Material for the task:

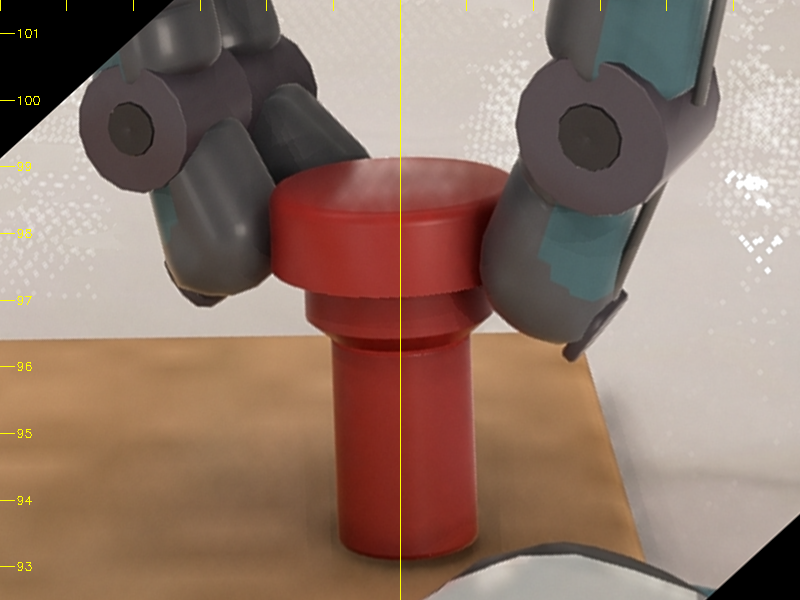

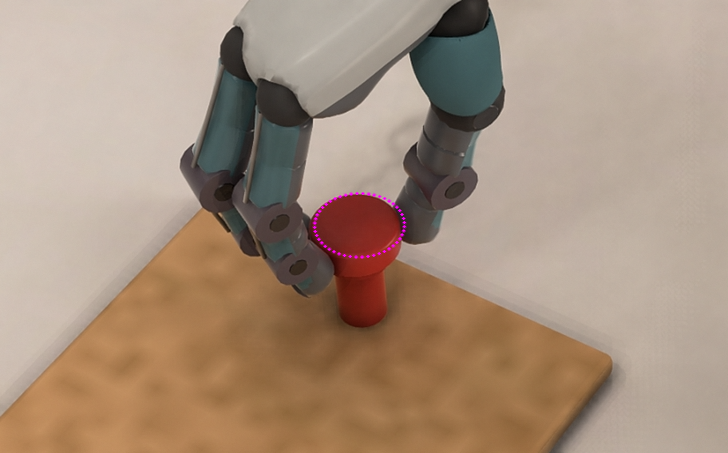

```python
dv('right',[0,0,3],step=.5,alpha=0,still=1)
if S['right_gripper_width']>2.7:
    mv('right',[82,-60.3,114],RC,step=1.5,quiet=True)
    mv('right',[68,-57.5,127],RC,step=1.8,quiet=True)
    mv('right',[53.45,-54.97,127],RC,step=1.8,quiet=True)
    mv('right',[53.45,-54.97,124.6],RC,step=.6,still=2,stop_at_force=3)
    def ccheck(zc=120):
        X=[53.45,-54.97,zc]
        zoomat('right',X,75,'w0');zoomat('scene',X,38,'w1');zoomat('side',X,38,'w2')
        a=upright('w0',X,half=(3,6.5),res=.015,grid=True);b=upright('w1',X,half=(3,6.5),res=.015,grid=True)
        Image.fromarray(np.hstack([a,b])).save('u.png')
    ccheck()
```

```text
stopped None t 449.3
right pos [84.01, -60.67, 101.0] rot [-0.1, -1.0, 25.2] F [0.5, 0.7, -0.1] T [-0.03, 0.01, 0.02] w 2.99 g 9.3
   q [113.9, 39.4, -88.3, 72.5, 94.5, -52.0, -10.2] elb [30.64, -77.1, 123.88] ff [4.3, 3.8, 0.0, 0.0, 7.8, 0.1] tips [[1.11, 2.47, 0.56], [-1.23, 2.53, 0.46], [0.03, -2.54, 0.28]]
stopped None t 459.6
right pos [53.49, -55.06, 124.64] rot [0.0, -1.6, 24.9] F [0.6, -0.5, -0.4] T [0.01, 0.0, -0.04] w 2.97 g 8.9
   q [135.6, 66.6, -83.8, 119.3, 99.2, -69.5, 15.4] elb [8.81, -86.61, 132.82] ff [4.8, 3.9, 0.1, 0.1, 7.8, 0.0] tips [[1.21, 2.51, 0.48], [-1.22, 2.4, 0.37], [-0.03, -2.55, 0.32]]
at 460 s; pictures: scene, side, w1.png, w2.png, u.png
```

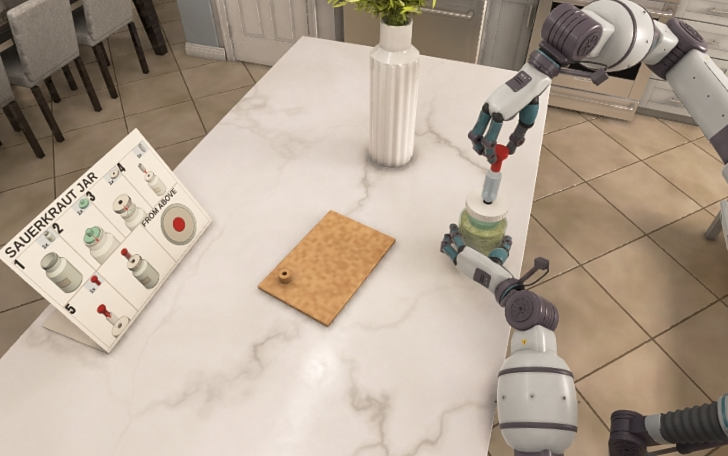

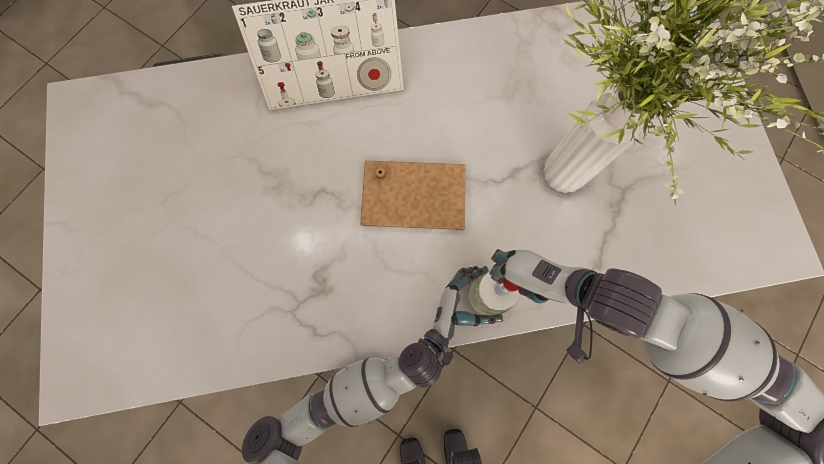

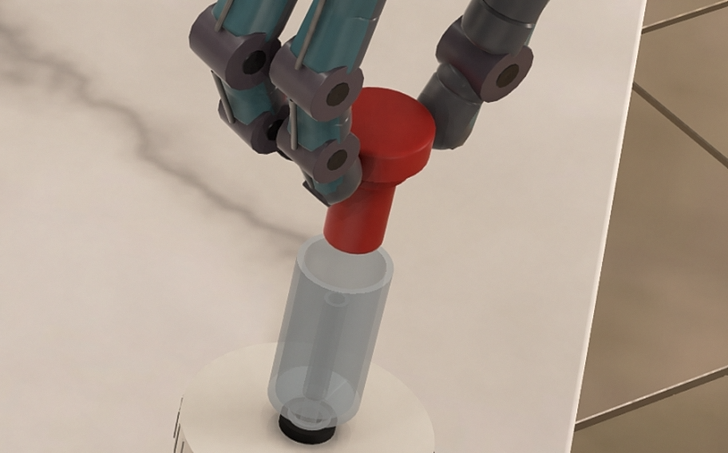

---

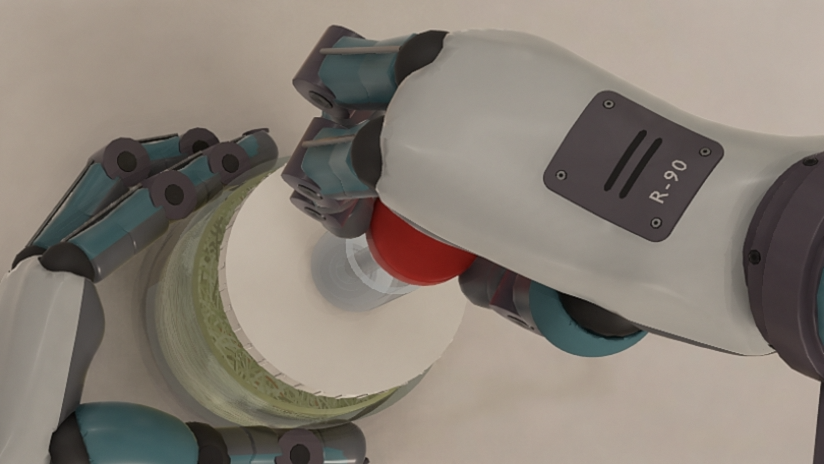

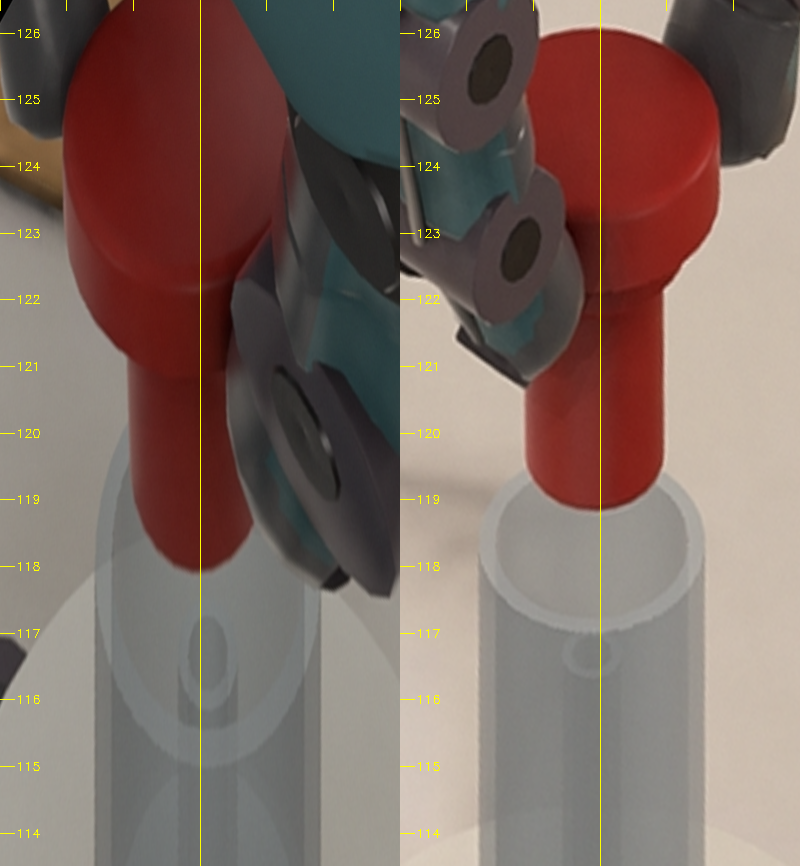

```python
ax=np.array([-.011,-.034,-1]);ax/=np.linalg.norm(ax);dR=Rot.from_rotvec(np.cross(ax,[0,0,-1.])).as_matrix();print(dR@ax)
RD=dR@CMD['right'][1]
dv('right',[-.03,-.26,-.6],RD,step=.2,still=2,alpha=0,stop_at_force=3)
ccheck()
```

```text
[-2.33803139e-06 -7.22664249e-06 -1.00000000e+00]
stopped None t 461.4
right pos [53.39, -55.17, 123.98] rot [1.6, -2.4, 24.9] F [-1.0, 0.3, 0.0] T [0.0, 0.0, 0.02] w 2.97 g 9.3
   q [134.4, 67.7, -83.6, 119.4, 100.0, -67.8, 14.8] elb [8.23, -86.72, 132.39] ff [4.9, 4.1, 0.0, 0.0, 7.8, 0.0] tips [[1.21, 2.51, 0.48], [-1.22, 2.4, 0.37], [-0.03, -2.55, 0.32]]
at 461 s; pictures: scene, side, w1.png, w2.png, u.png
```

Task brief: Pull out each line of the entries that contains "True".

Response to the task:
    mv('right',[82,-60.3,114],RC,step=1.5,quiet=True)
    mv('right',[68,-57.5,127],RC,step=1.8,quiet=True)
    mv('right',[53.45,-54.97,127],RC,step=1.8,quiet=True)
        a=upright('w0',X,half=(3,6.5),res=.015,grid=True);b=upright('w1',X,half=(3,6.5),res=.015,grid=True)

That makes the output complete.